Contrary to remarkable advances within the cell therapy industry, scientists expose dissatisfied challenges associated with the preservation and post-thaw cell death globally. Post cryopreservation apoptosis is normally observed in cultures and scientists are focusing on incorporation of apoptosis inhibitors. Impressive transport of cells without affecting their survival and function is a crucial and pivotal factor in any practical cell-based therapies. Preservation of cells permits the transportation of cells between distances, as well as improvement of safety and quality control testing in clinical and research applications. The prosperity of transportation methods is evaluated through the viability and proliferation percentages of the transported cell. For many decades, the conventional methods of transferring cells globally having adverse effects and speculated to be a challenging and expensive method. The main purpose of some studies is the optimization of cell survival after cryopreservation.

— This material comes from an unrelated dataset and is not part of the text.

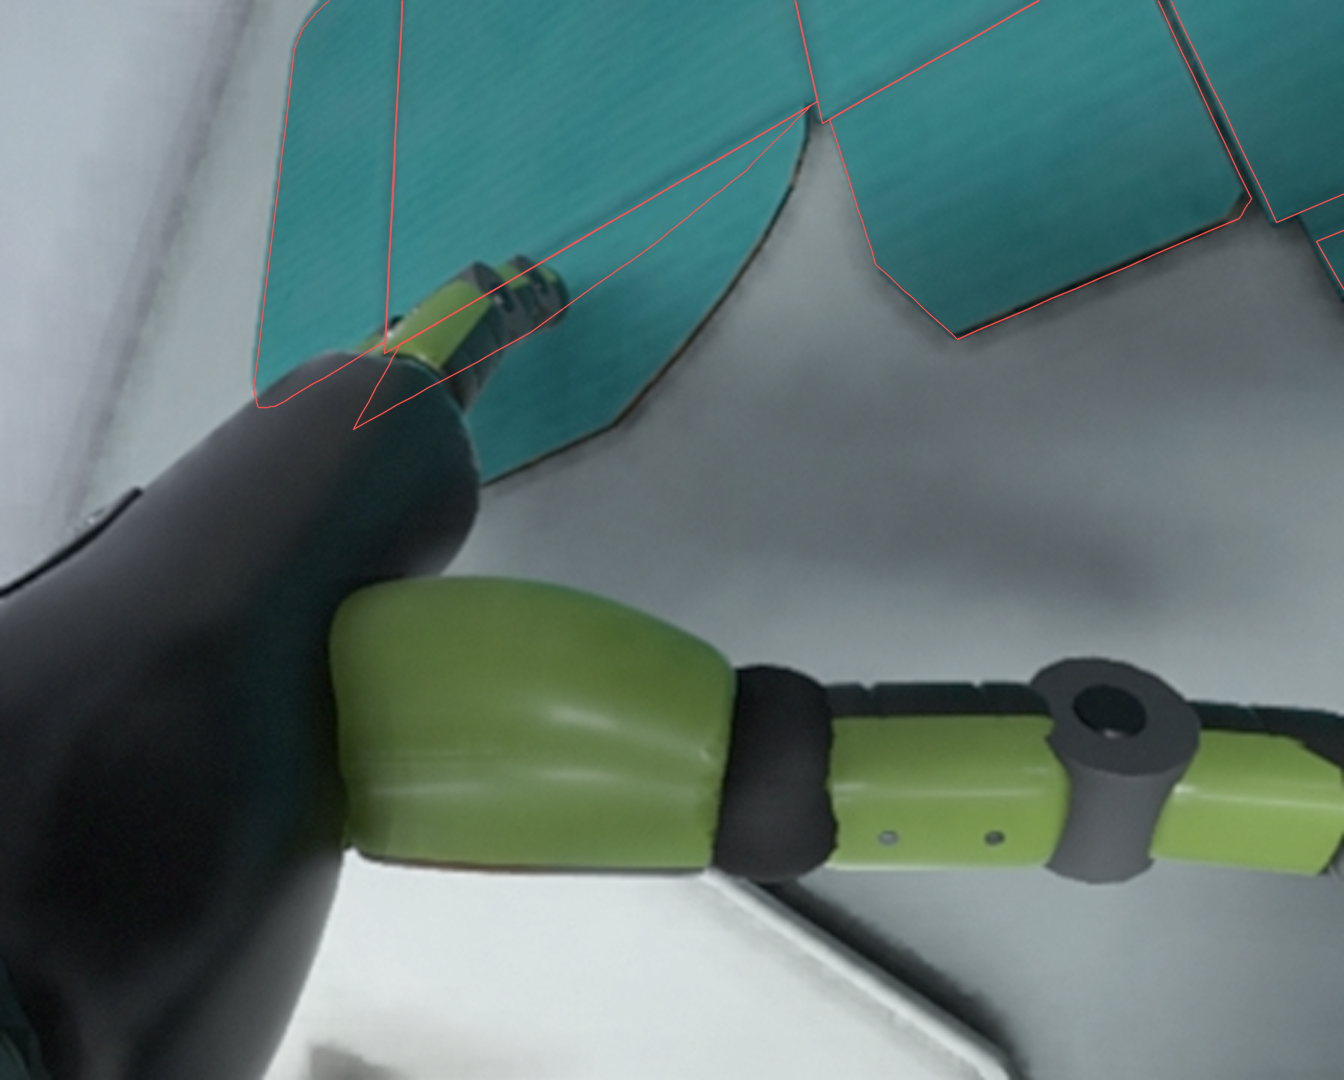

In the new generation of cryopreservation science, various experiments wish to discover suitable and alternative methods for cell transportation to ship viable cells at ambient temperature without dry ice or in media filled flasks. In this review we try to represent a summary of the detection of recent studies including dry preservation, hypothermic preservation, agarose-gel based method, polymer based cryogel matrix, encapsulation method, fibrin microbeads, osmolyte solution composition, collagen-based scaffold, natural zwitterionic betaine, bio-inspired cryo-ink that have been performed alternative, effective and economic methods for shipping viable cells at ambient temperature.